Он не стал напоминать, что существует городской транспорт, не стал предлагать доехать до банкомата на такси и, вынув деньги, расплатиться с водителем, потому что понимал, все эти варианты очевидны лишь для тех, кто хочет, хочет, чтобы его встреча с дочкой состоялась, а не для тех, кому… Но еще он боялся выдать себя. Он все время боялся, что она запеленгует вот это, его тайный гнев, колкое, нарастающее раздражение, то, что на самом деле он изо всех сил уже бьет хвостом.

В кармане у него лежали билеты в Образцовский театр, на «Буратино», вроде бы все хвалили, он внимательно перечитал родительские отзывы – и, радуясь собственной обстоятельности, в конце концов купил билеты через сайт еще месяц тому назад, заказал и курьера, который привез конвертик прямо к ним в офис. Представление начиналось в одиннадцать, он жил на Самотеке, от Образцова в двух шагах, решено было, что Настя подкинет дочку прямо к театру, и дальше… Дальше Ляля будет его! До семи вечера – весь блаженно-длинный воскресный день. Хотя к ужину и воскресной помывке девочка должна была снова оказаться дома, и это было так же важно, как не опоздать на дипломатический прием. Нет, еще важней. Занятно, что все эти строгости – с точным возвращением дочери – касались только его, сама Настя легко опаздывала, меняла время встречи или даже вовсе ее отменяла, вот как сейчас.

Он знал, освобождение от дочки на целое воскресенье необходимо и ей, за неделю накапливается куча дел, и долго еще был убежден, что все эти переигрыванья на ходу (которые буквально преследовали их) – только голая неприкрытая месть, пока не увидел – дело обстоит еще хуже. Настя делает так, как в данную минуту удобно ей. Вот и всё. Он, его интересы, желания, надежды и прочая шелуха отныне навсегда отброшены, исключены из ее мира. Хотя раньше, и вообще-то совсем недавно, было иначе, она учитывала его, с особой, такой женственной чуткостью помнила круг его привычек, предпочтений, его слабости и болезни, помнила, потому что он был частью ее жизни. Как отрезало. Отхватило им же подаренным великолепным золингеновским ножом-клинком. Вот что он постепенно разглядел уже из нового своего состояния, из одиночества – прежде она думала и помнила о нем всегда, а теперь перестала.

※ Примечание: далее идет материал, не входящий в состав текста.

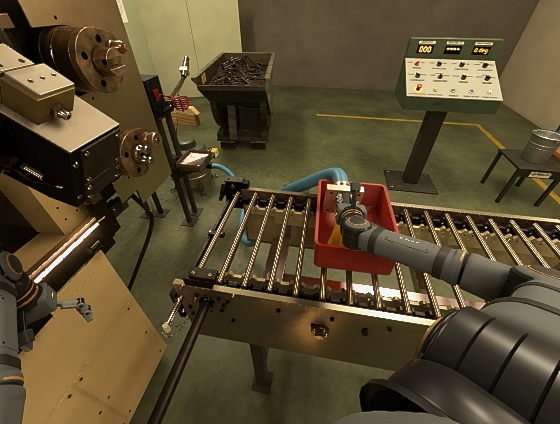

Дочка снова зашлась от смеха – глупенький медвежонок полез за медом, на него сейчас же накинулись пчелы, он действительно забавно от них отбивался – пчелы были оранжевые и плюшевые, с пластмассовыми вставками-крылышками, их пустили по рядам, дети поднимали их на руках, жужжали, а потом кидали на сцену. Пчела им не досталась, но жужжала Ляля превосходно.

Услышав «не получится», он ничего не стал объяснять, прыгнул в машину и помчался. Они могли еще успеть. Времени было в обрез, но все-таки могли, и на это Настя, так и быть, согласилась, согласилась подождать его на углу десять минут. Но не больше – холод, ветер, Ляля только после болезни! Он уложился в восемь – неслыханно повезло, зеленая улица – подхватил Лялю, выслушав вслед – никаких Макдональдсов, ровно в полвосьмого дома! и рванул, по третьему кольцу… О-о. Неподвижность.

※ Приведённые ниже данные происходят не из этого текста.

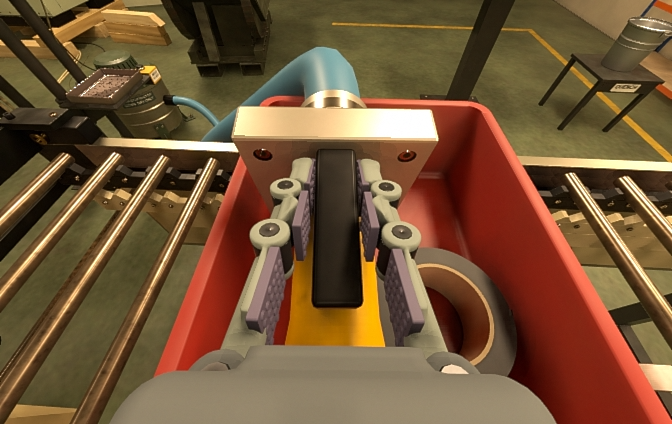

Что, нельзя было заглянуть в Яндекс-пробки, нажать три кнопки на айфоне? Но он слишком быстро домчался до Насти и был уверен, так сейчас и везде – пусто! Воскресное утро!

– Пап, мы что, правда в настоящий театр?!

Дочка была заметно возбуждена, видимо, этой утренней суетой, и пока Настя перезванивалась с ним, кажется, даже всплакнула – она уже настроилась на папу и театр, потом услышала, что все отменяется, и теперь не верила своему счастью.